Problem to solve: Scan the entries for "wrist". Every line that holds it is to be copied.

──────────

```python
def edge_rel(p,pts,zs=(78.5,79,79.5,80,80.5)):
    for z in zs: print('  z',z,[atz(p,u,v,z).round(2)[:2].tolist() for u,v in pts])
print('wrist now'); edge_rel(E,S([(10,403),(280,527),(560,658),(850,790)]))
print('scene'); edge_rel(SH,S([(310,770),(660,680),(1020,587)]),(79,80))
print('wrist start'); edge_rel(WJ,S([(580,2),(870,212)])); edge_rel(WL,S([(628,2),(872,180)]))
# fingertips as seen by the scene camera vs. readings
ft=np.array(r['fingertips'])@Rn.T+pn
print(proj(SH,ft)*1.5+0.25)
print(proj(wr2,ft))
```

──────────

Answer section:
print('wrist now'); edge_rel(E,S([(10,403),(280,527),(560,658),(850,790)]))
print('wrist start'); edge_rel(WJ,S([(580,2),(870,212)])); edge_rel(WL,S([(628,2),(872,180)]))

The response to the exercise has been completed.